Le présent COM vient donc s'ajouter à ces différents cadres de référence. Or, loin qu'il s'en dégage une cohérence d'ensemble qui pourrait l'apparenter à un document stratégique, il constitue plutôt, d'une part, une sorte de compilation de l'ensemble des attentes exprimées à l'égard de l'AFD par le pouvoir exécutif et dans une moindre mesure par le législateur et, d'autre part, un recensement des grandes tendances de l'aide au développement portées par la communauté internationale.
3. Un projet de COM imparfait
Le document présenté à votre commission s'apparente parfois à un « projet de projet » de COM : plusieurs éléments paraissent en effet incomplets ou insuffisants en l'état.

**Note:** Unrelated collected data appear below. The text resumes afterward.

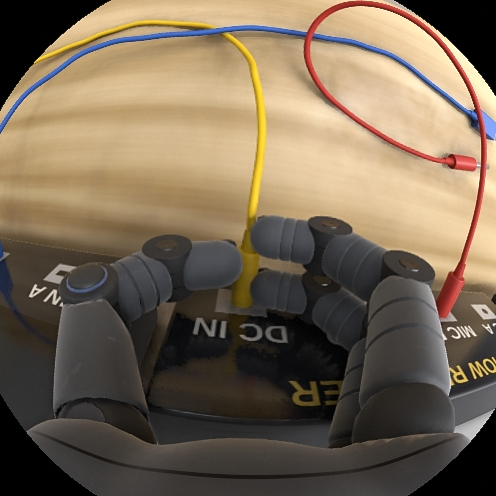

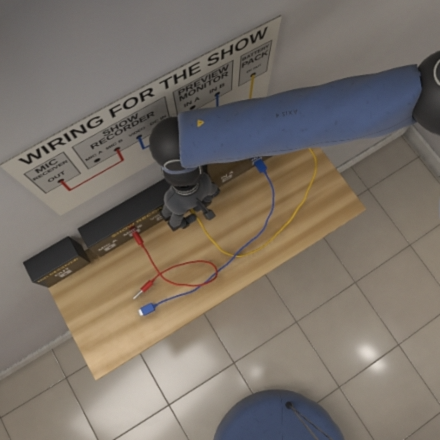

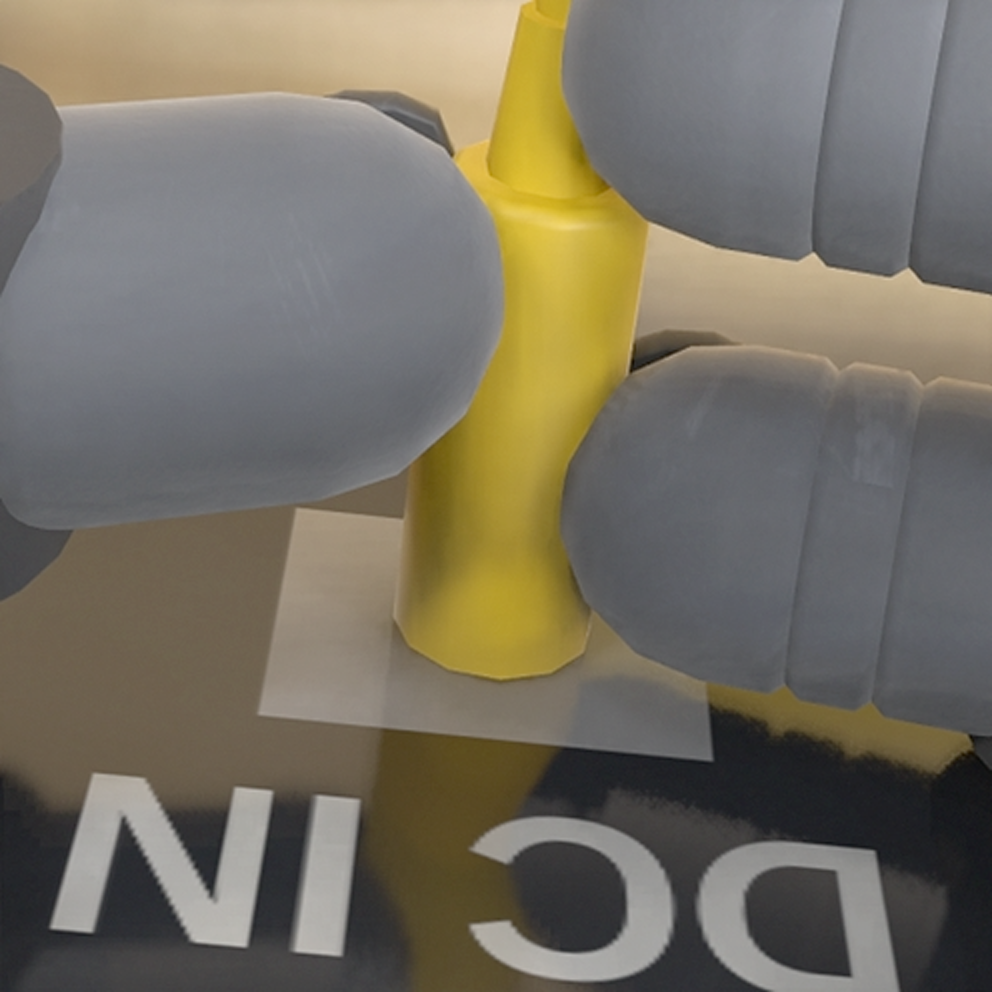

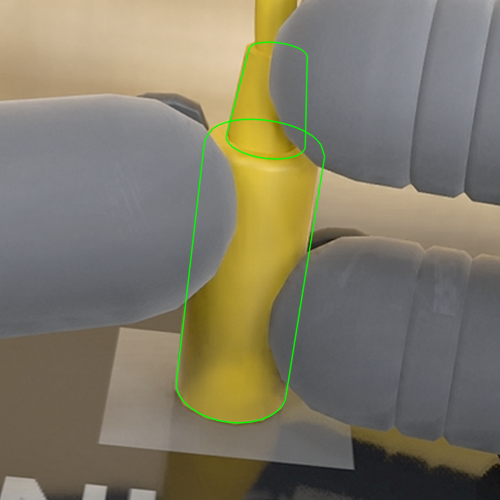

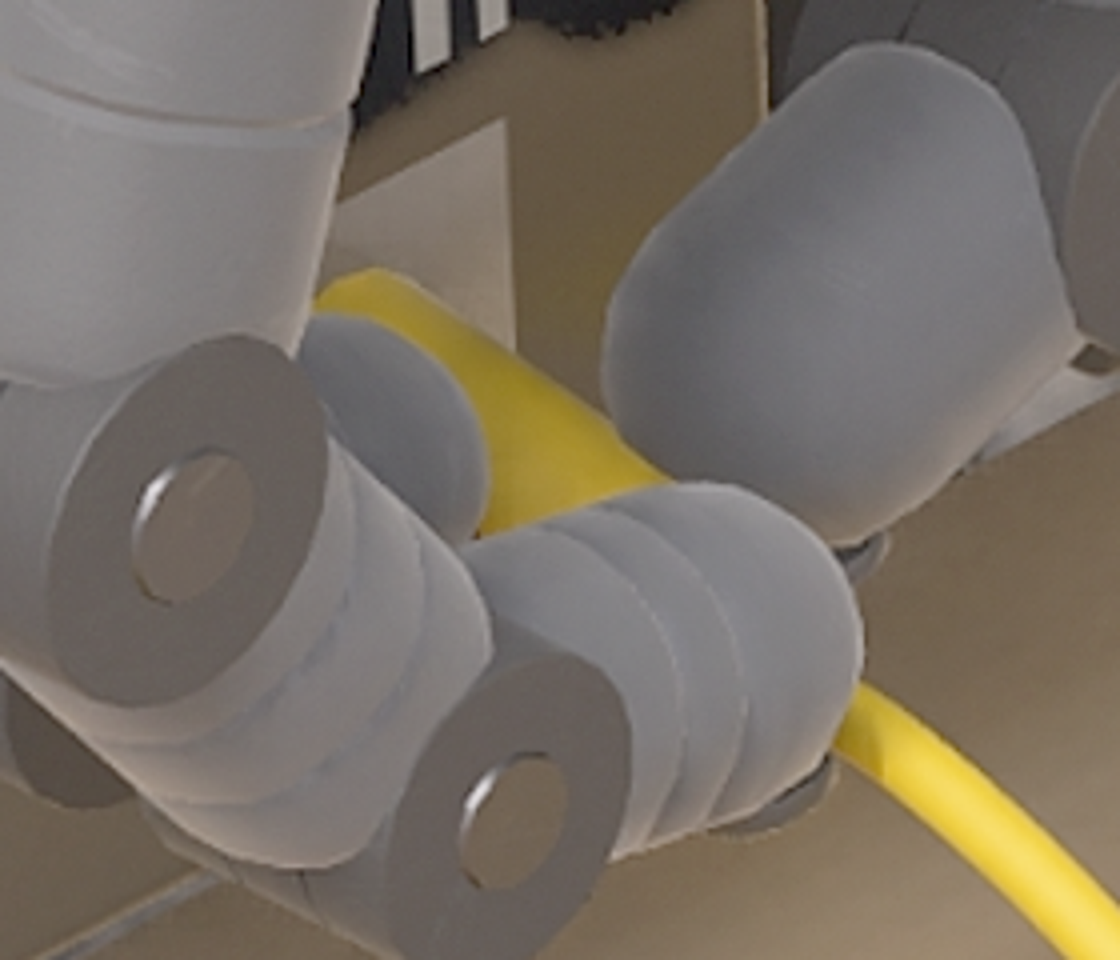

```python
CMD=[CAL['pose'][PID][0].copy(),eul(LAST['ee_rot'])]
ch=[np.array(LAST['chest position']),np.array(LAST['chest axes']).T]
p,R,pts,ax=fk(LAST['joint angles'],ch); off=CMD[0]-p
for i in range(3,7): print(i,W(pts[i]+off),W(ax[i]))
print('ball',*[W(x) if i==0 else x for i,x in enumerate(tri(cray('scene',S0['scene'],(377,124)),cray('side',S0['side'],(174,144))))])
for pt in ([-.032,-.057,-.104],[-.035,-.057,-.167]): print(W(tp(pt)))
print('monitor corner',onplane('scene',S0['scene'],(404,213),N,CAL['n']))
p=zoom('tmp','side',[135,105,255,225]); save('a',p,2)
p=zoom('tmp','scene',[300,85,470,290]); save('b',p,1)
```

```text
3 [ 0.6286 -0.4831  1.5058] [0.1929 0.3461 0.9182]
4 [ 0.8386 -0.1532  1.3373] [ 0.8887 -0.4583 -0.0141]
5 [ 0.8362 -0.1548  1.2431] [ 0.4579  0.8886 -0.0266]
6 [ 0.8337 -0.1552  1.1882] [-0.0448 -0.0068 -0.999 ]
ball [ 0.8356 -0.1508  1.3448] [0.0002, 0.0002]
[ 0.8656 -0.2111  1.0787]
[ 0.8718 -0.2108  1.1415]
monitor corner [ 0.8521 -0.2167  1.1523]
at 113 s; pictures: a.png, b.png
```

Ainsi, plusieurs objectifs du COM sont associés à des indicateurs qui ne comportent pas de cible chiffrée :
- l'indicateurs n° 2 intitulé « Montant des versements de l'AFD sur prêts et subventions rapporté au montant du reste à verser au 31/12 de l'année n-1 » : il est seulement indiqué que ce ratio « augmentera progressivement sur la période » ;
- l'indicateur n°10, relatif aux financements mobilisés pour la gouvernance, prévoit une cible d'activité annuelle pour 2018 et 2019, mais aussi pour 2020, alors même que cette année n'est pas couverte par le COM !
- s'agissant de l'indicateur n° 16 (« montant des ressources tierces mobilisées en complément du groupe AFD »), l'AFD ne dispose pas encore d'un système de comptabilisation permettant de proposer une cible chiffrée ;
- l'indicateur n°19 (« nombre de projets soutenus par la facilité de financement des collectivités territoriales françaises ») ne comporte pas non plus de cible ;
- l'indicateur n°26, relatif au « plafond d'ETP moyens » pour 2019 « sera précisé dans le cadre des discussions sur le budget 2019 de l'AFD » .
En outre, le COM ne comporte pas le chiffre des effectifs de l'AFD prévus pour 2019. La partie relative aux moyens de l'agence est également insuffisamment développée.
* 1 Un monde commun, un avenir pour chacun, rapport sur la modernisation de la politique partenariale de développement et de solidarité internationale, Hervé Berville, député, août 2018.